What is Chemical Reaction?

A chemical reaction occurs when a certain group of molecules converts into another form without affecting their nuclei; only the transfer or sharing of electrons and the building and breaking of bonds occur.

Main Content

Known :

$\mathrm{ICl}_{3}+\mathrm{H}_{2} \mathrm{O} \longrightarrow \mathrm{ICl}+\mathrm{HIO}_{3}+\mathrm{HCl}$

Mass of $ICI_3 = 635g$

Mass of $H_2O = 118.5g$

Calculations :

First, balance the given chemical equation by place 2,3 and 5 as the coefficients of $ICI_3, H_2O and HCl,\\$ Respectively

$2 \mathrm{ICl}_{3}+3 \mathrm{H}_{2} \mathrm{O} \longrightarrow \mathrm{ICl}+\mathrm{HIO}_{3}+5 \mathrm{HCl}$

We multiply the given mass of $ICl_3$ by the reciprocal of its molar mass to get the number of moles. The molar mass of $ICl_3 is 233.26g/mol$

$\text { Moles of } \mathrm{ICl}_{3}=635 \mathrm{~g} \mathrm{ICl}_{3} \times \frac{1 \mathrm{~mol} \mathrm{ICl}_{3}}{233.26 \mathrm{~g} \mathrm{ICl}_{3}}=2.7223 \mathrm{~mol} \mathrm{ICl}_{3}$

Them, we multiply the ratio between $ICl_3 and HIO_3$ . based on the chemical equation, the molar ratio 1 mol $HIO_3/2 mol ICl_3$ .

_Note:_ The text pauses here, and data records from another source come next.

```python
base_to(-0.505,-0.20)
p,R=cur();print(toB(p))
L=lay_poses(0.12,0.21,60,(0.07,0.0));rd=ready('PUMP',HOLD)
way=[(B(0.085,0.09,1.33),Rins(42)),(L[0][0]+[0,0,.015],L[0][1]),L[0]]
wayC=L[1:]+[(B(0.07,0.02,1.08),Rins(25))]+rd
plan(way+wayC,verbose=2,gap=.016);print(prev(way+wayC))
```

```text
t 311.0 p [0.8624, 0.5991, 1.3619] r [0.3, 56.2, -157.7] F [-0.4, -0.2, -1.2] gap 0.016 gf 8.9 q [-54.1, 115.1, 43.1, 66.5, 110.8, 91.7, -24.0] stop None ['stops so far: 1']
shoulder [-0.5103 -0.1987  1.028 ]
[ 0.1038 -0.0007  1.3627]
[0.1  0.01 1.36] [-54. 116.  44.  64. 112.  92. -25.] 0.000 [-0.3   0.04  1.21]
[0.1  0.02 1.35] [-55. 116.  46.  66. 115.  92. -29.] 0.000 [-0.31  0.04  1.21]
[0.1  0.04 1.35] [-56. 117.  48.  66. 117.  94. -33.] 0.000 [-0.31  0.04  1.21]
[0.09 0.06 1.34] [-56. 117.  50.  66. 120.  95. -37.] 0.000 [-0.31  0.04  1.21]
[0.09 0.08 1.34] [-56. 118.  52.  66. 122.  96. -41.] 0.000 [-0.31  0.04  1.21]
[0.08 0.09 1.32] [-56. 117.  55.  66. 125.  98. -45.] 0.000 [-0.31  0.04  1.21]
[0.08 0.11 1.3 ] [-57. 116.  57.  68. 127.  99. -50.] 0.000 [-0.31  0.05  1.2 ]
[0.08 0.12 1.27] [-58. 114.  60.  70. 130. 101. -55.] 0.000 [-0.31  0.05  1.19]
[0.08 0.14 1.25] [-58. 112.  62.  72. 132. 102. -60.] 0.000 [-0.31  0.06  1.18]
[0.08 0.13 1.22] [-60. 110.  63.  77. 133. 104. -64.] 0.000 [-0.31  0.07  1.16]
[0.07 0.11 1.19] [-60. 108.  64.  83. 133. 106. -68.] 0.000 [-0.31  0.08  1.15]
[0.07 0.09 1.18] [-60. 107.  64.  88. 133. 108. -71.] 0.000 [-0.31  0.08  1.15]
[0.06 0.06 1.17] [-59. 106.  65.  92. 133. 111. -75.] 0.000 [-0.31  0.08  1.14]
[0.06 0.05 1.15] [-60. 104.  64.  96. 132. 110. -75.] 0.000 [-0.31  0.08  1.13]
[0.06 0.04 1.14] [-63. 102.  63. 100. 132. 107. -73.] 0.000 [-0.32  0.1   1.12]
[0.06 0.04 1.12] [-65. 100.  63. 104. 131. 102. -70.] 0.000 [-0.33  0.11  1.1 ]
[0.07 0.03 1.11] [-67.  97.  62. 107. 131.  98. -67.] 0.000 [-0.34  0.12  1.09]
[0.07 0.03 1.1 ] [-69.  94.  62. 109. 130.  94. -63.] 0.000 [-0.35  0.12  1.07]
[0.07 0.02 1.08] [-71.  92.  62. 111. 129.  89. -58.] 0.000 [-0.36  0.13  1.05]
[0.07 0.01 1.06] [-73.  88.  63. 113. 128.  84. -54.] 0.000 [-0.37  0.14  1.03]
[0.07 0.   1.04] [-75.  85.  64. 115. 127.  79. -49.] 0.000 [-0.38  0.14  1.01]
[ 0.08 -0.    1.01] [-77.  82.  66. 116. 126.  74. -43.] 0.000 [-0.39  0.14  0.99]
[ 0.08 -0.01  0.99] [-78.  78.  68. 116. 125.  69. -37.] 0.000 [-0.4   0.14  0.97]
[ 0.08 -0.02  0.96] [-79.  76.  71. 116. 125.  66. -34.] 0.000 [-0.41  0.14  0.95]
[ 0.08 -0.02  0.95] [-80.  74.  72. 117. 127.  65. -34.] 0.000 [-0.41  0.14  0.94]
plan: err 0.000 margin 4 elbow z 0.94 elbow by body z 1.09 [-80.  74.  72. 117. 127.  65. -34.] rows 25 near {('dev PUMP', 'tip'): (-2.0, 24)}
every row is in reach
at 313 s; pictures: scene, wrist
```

$\text { Moles of } \mathrm{HIO}_{3} \text { formed }=2.7223 \mathrm{~mol} \mathrm{ICl}_{3} \times \frac{1 \mathrm{~mol} \mathrm{HIO}_{3}}{2 \mathrm{~mol} \mathrm{ICl}_{3}}=1.3612 \mathrm{~mol} \mathrm{HIO}_{3}$

For water, we again multiply the given mass $H_2O$ by the reciprocal of its molar mass to get the number if moles. The molar mass of $H_2O$ is 18.02g/mol

$\text { Moles of } \mathrm{H}_{2} \mathrm{O}=118.5 \mathrm{~g} \mathrm{H}_{2} \mathrm{O} \times \frac{1 \mathrm{~mol} \mathrm{H}_{2} \mathrm{O}}{18.02 \mathrm{~g} \mathrm{H}_{2} \mathrm{O}}=6.5760 \mathrm{~mol} \mathrm{H}_{2} \mathrm{O}$

Then, we multiply the molar ratio between H2O and HIOs. Based on the chemical equation, the molar ratio is 1 mol $HIO_3/3 Mole H_2O$

$\text { Moles of } \mathrm{HIO}_{3} \text { formed }=6.5760 \mathrm{~mol} \mathrm{H}_{2} \mathrm{O} \times \frac{1 \mathrm{~mol} \mathrm{HIO}_{3}}{3 \mathrm{~mol} \mathrm{H}_{2} \mathrm{O}}=2.1920 \mathrm{~mol} \mathrm{HIO}_{3}$

We can see that the limiting reactant is $ICL_3$ since the given mass of $ICl_3$ forms lesser product than water does. Thus , the maximum number of moles of $HIO_3$ formed is 1.36 mol $HIO_3$ . We now multiply the molar mas of $HIO_3$ to the calculated number of moles. The molar mass of $HIO_3$ is 175.91 g/mol.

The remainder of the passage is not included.